From Casetext: Smarter Legal Research

In re Marriage of Koberoski v. Koberoski

Minnesota Court of Appeals
Jun 8, 2010
No. A09-1768 (Minn. Ct. App. Jun. 8, 2010)

Opinion

No. A09-1768.

Filed June 8, 2010.

Appeal from the District Court, Watonwan County, File No. 83FA08470.

Jon G. Sarff, Sarff Law Office, (for appellant).

Eric Richard, Law Offices of Southern Minnesota Regional Legal Services, Inc., (for respondent).

Considered and decided by Ross, Presiding Judge; Stoneburner, Judge; and Harten, Judge.

Retired judge of the Minnesota Court of Appeals, serving by appointment pursuant to Minn. Const. art. VI, § 10.


This opinion will be unpublished and may not be cited except as provided by Minn. Stat. § 480A.08, subd. 3 (2004).


UNPUBLISHED OPINION


In this dissolution action, appellant father challenges the district court's exclusion of certain evidence, alleges that several findings of fact are not supported by the evidence and that associated conclusions of law are, therefore, not supported by proper findings. He also argues that the district court abused its discretion by denying his motion for a new trial. We affirm.

FACTS

Appellant William David Koberoski (father) and respondent Michelle Diana Koberoski (mother) were married in 2002. There are two children of the marriage, J.R.K., born in July 2004, and R.N.K., born in March 2006. Mother and father separated in June 2008 and agreed to joint legal and physical child custody. The district court ordered a parenting-time schedule that gave the parties equal overnight parenting time with the children. Temporary child support was established by a child support magistrate (CSM) who found that the parenting-time schedule was "presumptively equal" and ordered father to pay child support of $91 per month and medical support of $91 per month.

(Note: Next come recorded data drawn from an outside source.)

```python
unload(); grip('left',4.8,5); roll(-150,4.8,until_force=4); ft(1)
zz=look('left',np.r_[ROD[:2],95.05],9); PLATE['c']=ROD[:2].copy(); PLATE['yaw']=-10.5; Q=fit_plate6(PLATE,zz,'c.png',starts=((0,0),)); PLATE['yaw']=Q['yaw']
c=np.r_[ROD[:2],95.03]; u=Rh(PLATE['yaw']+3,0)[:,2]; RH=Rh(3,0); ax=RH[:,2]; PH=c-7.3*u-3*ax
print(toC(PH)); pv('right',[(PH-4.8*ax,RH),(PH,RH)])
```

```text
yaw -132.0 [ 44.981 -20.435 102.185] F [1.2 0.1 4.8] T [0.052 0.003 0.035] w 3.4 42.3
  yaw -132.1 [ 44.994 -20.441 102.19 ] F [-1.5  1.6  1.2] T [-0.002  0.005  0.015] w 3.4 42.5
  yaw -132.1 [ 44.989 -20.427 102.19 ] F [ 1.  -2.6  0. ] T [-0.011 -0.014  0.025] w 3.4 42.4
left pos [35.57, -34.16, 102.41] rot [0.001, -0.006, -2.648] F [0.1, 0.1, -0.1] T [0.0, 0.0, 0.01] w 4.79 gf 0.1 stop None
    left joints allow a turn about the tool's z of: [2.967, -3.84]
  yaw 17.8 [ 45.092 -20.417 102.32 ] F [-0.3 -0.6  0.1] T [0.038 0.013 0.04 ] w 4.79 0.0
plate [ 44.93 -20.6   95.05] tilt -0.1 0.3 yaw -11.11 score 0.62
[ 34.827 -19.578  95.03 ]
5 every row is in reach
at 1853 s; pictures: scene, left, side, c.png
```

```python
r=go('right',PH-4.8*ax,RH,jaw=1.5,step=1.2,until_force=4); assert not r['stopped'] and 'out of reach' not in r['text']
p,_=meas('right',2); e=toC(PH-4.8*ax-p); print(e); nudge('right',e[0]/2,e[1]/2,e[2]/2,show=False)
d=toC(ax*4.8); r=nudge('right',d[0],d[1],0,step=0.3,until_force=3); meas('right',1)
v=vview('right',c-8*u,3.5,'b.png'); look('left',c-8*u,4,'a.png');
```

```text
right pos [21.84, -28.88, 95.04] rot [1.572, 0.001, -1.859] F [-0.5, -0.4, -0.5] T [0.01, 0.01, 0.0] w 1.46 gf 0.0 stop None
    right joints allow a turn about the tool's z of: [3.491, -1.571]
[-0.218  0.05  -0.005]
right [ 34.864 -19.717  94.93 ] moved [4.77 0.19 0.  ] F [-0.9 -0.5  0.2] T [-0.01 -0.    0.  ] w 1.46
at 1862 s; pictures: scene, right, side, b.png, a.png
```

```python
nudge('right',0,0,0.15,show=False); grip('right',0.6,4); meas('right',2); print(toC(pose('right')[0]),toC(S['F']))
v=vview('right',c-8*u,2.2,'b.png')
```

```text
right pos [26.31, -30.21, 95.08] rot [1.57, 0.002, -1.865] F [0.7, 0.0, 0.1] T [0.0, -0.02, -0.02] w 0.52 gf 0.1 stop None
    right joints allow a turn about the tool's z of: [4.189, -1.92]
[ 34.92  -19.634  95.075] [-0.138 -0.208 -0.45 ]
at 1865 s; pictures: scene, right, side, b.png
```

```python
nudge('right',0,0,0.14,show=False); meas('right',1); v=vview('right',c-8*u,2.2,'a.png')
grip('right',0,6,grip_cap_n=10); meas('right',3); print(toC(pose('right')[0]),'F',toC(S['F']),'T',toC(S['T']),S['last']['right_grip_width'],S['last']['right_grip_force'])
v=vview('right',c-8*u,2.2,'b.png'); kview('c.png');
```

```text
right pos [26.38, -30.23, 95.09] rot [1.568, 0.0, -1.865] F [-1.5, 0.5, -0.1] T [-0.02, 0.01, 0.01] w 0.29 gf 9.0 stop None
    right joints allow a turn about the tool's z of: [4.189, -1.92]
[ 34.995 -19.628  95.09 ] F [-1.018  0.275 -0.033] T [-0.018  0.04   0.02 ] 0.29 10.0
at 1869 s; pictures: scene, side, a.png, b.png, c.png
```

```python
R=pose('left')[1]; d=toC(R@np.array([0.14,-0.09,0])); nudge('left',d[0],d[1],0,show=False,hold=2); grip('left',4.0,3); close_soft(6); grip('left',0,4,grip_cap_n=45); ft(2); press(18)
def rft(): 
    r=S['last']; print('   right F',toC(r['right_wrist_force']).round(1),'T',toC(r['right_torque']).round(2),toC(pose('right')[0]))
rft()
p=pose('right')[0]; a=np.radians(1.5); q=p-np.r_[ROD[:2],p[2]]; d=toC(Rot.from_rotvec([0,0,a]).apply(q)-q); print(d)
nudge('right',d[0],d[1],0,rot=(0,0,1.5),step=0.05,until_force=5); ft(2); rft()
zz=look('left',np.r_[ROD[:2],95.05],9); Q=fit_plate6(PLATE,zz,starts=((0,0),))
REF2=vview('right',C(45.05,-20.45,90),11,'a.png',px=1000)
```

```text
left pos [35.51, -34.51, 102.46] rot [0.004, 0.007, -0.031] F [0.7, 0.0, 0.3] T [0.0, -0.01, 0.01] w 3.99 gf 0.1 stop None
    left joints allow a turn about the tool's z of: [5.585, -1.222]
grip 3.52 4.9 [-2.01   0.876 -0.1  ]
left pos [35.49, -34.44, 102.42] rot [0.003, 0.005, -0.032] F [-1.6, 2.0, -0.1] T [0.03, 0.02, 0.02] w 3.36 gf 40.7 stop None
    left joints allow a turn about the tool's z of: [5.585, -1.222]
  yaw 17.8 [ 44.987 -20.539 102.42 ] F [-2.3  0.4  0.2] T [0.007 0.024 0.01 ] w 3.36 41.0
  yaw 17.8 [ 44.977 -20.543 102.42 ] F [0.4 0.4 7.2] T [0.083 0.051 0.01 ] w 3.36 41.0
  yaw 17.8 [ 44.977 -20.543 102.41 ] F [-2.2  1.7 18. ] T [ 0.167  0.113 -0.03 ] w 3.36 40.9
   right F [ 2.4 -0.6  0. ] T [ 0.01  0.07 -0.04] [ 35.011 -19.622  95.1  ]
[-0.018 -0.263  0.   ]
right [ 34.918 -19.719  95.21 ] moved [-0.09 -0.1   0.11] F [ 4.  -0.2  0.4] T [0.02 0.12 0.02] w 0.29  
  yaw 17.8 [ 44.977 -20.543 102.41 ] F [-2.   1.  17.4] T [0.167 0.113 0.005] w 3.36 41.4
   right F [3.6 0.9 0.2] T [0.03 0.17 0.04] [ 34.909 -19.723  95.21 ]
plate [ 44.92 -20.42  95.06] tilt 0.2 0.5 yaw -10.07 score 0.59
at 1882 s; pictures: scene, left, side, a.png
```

The schedule actually provided father with 42% of the parenting time and mother with 58% of the parenting time calculated by the number of hours each parent spent with the children. But the parents had presumptive equal parenting time for the purpose of calculating child support because they had equal overnights. See Minn. Stat. § 518A.36, subd. 1(a) (2008) (providing that the percentage of parenting time may be determined by calculating the number of overnights that a child spends with a parent).

At trial, both parties asked for joint legal and physical child custody. Father asked that the parenting-time schedule established by the temporary order remain in place. The temporary order gave father overnight parenting time every Tuesday and Wednesday and alternate weekends. Mother requested that she have the children overnight from Monday through Friday to provide more consistency for the children. Mother also wanted to have the children on Tuesday evenings to attend Early Childhood Family Education (ECFE) with the children. Father testified that he would be willing to take the children to ECFE on Tuesday evenings. Mother testified that she would agree to father having parenting time every Sunday because father is the parent involved in the children's religious training. Father did not request that he have the children every Sunday, but he argued to the district court that mother is not religious and has not been involved in the children's religious training.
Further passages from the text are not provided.